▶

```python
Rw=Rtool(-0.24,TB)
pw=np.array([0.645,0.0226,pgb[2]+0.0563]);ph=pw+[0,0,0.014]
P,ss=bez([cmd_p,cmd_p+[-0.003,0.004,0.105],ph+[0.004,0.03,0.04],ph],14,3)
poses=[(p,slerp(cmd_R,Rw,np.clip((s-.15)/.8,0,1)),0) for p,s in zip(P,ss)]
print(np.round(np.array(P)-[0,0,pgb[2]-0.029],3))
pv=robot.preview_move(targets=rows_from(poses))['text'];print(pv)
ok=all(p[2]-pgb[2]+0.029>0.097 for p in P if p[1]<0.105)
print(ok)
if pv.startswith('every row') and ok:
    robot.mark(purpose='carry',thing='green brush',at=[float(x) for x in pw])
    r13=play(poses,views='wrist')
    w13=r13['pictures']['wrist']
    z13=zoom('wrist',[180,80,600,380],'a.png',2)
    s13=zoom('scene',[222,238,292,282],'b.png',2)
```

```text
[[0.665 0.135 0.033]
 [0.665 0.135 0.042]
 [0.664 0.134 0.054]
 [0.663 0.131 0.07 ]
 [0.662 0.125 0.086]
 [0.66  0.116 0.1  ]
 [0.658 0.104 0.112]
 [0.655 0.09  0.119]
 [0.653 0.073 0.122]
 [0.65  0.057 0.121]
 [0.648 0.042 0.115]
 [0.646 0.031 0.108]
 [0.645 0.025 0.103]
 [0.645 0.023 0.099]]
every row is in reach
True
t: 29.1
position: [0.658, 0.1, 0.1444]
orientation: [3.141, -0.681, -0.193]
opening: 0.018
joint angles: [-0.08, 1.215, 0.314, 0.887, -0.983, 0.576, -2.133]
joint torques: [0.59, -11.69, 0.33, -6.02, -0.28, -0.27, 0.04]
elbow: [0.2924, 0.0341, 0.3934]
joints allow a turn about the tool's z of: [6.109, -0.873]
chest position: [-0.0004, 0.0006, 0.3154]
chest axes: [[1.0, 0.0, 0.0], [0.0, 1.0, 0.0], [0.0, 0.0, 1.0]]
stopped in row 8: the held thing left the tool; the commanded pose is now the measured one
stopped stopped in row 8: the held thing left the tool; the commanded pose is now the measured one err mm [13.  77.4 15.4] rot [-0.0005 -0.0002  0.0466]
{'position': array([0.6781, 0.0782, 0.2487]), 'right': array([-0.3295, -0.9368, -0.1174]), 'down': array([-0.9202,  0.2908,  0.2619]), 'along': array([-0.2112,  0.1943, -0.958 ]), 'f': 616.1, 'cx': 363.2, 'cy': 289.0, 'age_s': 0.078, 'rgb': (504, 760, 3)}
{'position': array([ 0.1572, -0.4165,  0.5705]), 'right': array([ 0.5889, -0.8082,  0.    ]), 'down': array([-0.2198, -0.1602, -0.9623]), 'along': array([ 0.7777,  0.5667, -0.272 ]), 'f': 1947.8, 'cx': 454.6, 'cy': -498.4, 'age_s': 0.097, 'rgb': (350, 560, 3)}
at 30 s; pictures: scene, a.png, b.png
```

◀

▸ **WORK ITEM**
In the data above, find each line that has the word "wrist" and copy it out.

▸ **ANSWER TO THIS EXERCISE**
    r13=play(poses,views='wrist')
    w13=r13['pictures']['wrist']
    z13=zoom('wrist',[180,80,600,380],'a.png',2)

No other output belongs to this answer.